Sharp Decline in GCC Contract Awards
Contract awards in the GCC totaled 67 billion dollars from January to May 2025, down from 110 billion dollars in the same period of 2024. Saudi Arabia leads this decline, with a 72 percent plunge in construction contracts during the second quarter alone.
This trend reflects broader efforts to control budgets amid falling oil prices and rising project costs. Analysts note that while awards have slowed, the overall project pipeline remains strong at over 3 trillion dollars across the Middle East and North Africa.
Many projects now focus on phased rollouts rather than rapid expansion. This approach helps manage finances but keeps construction crews busy on essential developments.
Saudi Gigaprojects Face Reality Check
Saudi Arabia’s ambitious gigaprojects, launched in 2017 to diversify the economy beyond oil, have seen major adjustments. Programs like Neom, a futuristic city project, now consume about 20 percent of global steel supplies, yet face delays and scaled-back plans.
Recent reports show an 8 billion dollar cut in domestic megaproject values due to cost overruns and slipping timelines. For instance, The Line, a planned 110 mile long linear city, has been shortened from its original vision amid worker layoffs and budget reviews.
Despite these setbacks, core sectors like energy and utilities continue to grow. Officials emphasize that these changes represent smart adjustments, not abandonment of Vision 2030 goals.
Key impacts include:
- Reduced contract values by up to 75 percent in some quarters.
- Shift toward selective investments in sustainable transport and public infrastructure.
- Continued awards from clients like Diriyah Company for cultural and tourism sites.
UAE Leads Regional Project Spending
While Saudi Arabia slows, the United Arab Emirates steps up as the GCC leader in construction activity. The UAE has nearly matched its 2024 contract awards, driven by strong investments in aviation, real estate, and public private partnerships.
Dubai and Abu Dhabi push forward with projects like airport expansions and smart city initiatives. This momentum helps offset regional declines and attracts international contractors seeking stable opportunities.
Experts forecast the UAE’s construction sector to grow by 9 percent in 2025, fueled by economic diversification and tourism booms. Compared to neighbors, the UAE benefits from more flexible spending policies.
| Country | Contract Awards (Jan-May 2025, in billions) | Change from 2024 |
|---|---|---|
| Saudi Arabia | 25 | -72% |
| UAE | 30 | -5% |
| Other GCC | 12 | -20% |
| Total GCC | 67 | -39% |
Broader Opportunities in Middle East Construction
Even with the slowdown, the Middle East offers large scale construction chances in 2025. The region’s project pipeline, valued at 3.7 trillion dollars, focuses on transportation, buildings, and social infrastructure to support growing populations.
Countries like Qatar and Oman maintain steady awards in sports venues and energy projects.
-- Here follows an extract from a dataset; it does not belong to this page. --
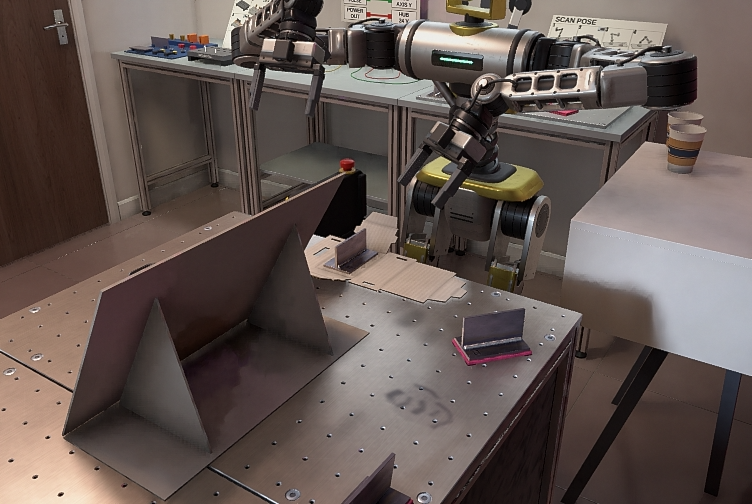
Public private partnerships emerge as a key model to fund developments without straining national budgets.
Investors eye aviation hubs and real estate in the UAE, while Saudi Arabia prioritizes core infrastructure over expansive visions. This balanced approach ensures long term growth despite short term cuts.
Future Outlook and Challenges
Looking ahead, the construction sector in the GCC could rebound if oil prices stabilize and global investments flow in. Forecasts suggest a promising outlook through 2028, with annual spending potentially reaching 175 billion dollars on industrial and mega projects.
Challenges remain, including geopolitical tensions and supply chain issues. However, diversification efforts continue to drive demand for skilled workers and innovative building techniques.
Stakeholders recommend focusing on sustainable practices to attract funding. As the region adapts, opportunities for contractors and consultants persist in high demand areas.